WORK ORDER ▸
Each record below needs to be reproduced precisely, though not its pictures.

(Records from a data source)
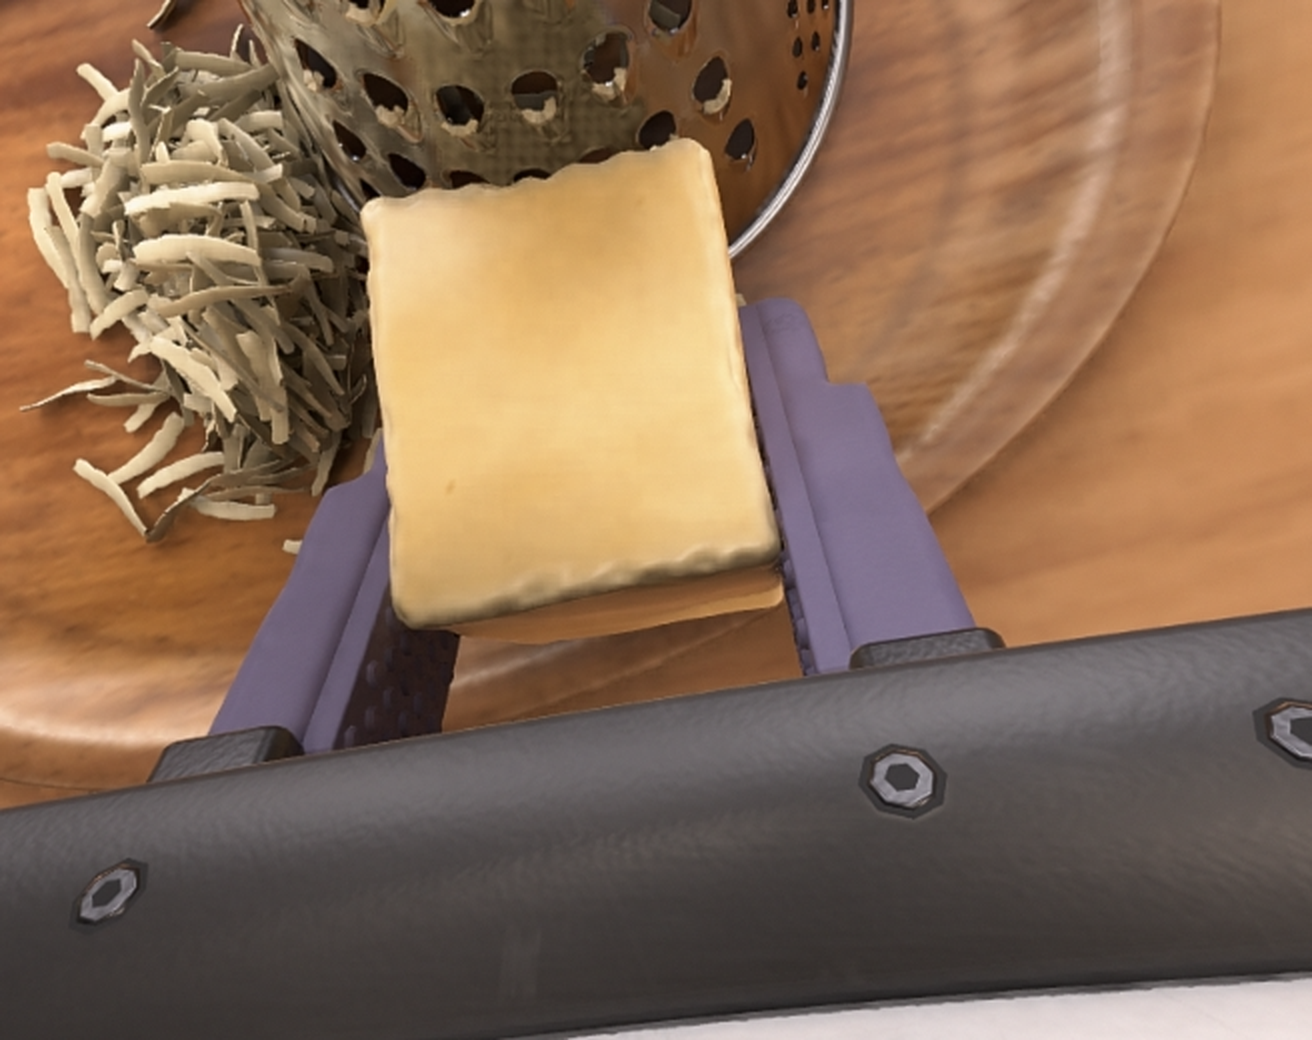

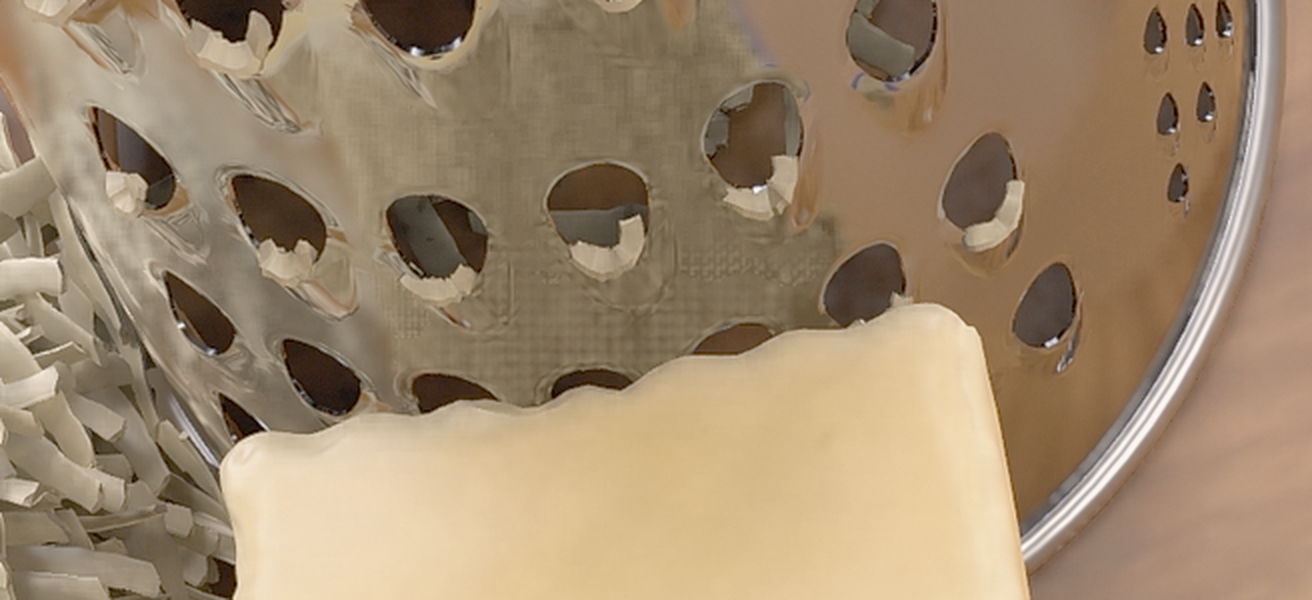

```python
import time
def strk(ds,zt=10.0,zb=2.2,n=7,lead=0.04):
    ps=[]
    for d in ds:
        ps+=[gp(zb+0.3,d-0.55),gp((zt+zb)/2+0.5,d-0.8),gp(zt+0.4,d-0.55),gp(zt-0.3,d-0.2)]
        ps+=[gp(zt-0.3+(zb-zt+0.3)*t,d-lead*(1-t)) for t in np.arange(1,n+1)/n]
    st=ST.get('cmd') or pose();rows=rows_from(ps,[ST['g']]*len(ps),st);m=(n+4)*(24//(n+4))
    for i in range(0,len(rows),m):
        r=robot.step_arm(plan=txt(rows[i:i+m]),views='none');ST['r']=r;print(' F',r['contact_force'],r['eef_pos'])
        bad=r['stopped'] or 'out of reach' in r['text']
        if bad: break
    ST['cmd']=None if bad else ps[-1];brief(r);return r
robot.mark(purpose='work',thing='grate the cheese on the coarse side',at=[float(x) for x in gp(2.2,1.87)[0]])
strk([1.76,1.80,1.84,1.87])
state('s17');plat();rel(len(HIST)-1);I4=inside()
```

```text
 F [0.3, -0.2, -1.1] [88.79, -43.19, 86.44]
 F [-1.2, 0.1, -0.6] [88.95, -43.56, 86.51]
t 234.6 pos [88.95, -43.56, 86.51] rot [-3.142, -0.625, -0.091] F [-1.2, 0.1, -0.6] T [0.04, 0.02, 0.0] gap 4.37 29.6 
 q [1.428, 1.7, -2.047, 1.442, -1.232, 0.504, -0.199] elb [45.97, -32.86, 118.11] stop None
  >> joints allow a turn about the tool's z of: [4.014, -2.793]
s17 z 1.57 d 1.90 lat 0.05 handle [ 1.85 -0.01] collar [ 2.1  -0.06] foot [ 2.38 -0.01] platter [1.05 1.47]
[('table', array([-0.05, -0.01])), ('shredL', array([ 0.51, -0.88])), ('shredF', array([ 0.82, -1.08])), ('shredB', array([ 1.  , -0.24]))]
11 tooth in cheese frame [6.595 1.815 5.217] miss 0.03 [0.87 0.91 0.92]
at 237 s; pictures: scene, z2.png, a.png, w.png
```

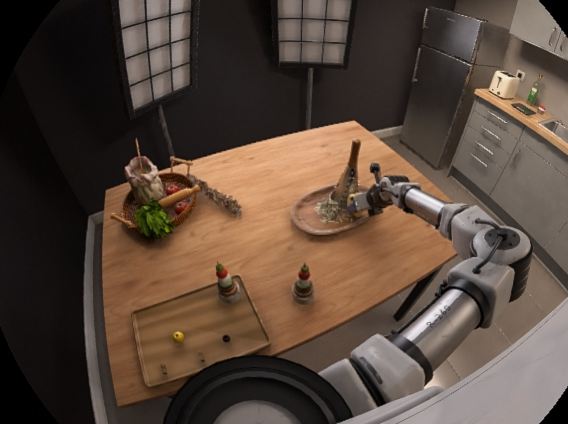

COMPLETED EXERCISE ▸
```python
import time
def strk(ds,zt=10.0,zb=2.2,n=7,lead=0.04):
    ps=[]
    for d in ds:
        ps+=[gp(zb+0.3,d-0.55),gp((zt+zb)/2+0.5,d-0.8),gp(zt+0.4,d-0.55),gp(zt-0.3,d-0.2)]
        ps+=[gp(zt-0.3+(zb-zt+0.3)*t,d-lead*(1-t)) for t in np.arange(1,n+1)/n]
    st=ST.get('cmd') or pose();rows=rows_from(ps,[ST['g']]*len(ps),st);m=(n+4)*(24//(n+4))
    for i in range(0,len(rows),m):
        r=robot.step_arm(plan=txt(rows[i:i+m]),views='none');ST['r']=r;print(' F',r['contact_force'],r['eef_pos'])
        bad=r['stopped'] or 'out of reach' in r['text']
        if bad: break
    ST['cmd']=None if bad else ps[-1];brief(r);return r
robot.mark(purpose='work',thing='grate the cheese on the coarse side',at=[float(x) for x in gp(2.2,1.87)[0]])
strk([1.76,1.80,1.84,1.87])
state('s17');plat();rel(len(HIST)-1);I4=inside()
```

```text
 F [0.3, -0.2, -1.1] [88.79, -43.19, 86.44]
 F [-1.2, 0.1, -0.6] [88.95, -43.56, 86.51]
t 234.6 pos [88.95, -43.56, 86.51] rot [-3.142, -0.625, -0.091] F [-1.2, 0.1, -0.6] T [0.04, 0.02, 0.0] gap 4.37 29.6 
 q [1.428, 1.7, -2.047, 1.442, -1.232, 0.504, -0.199] elb [45.97, -32.86, 118.11] stop None
  >> joints allow a turn about the tool's z of: [4.014, -2.793]
s17 z 1.57 d 1.90 lat 0.05 handle [ 1.85 -0.01] collar [ 2.1  -0.06] foot [ 2.38 -0.01] platter [1.05 1.47]
[('table', array([-0.05, -0.01])), ('shredL', array([ 0.51, -0.88])), ('shredF', array([ 0.82, -1.08])), ('shredB', array([ 1.  , -0.24]))]
11 tooth in cheese frame [6.595 1.815 5.217] miss 0.03 [0.87 0.91 0.92]
at 237 s; pictures: scene, z2.png, a.png, w.png
```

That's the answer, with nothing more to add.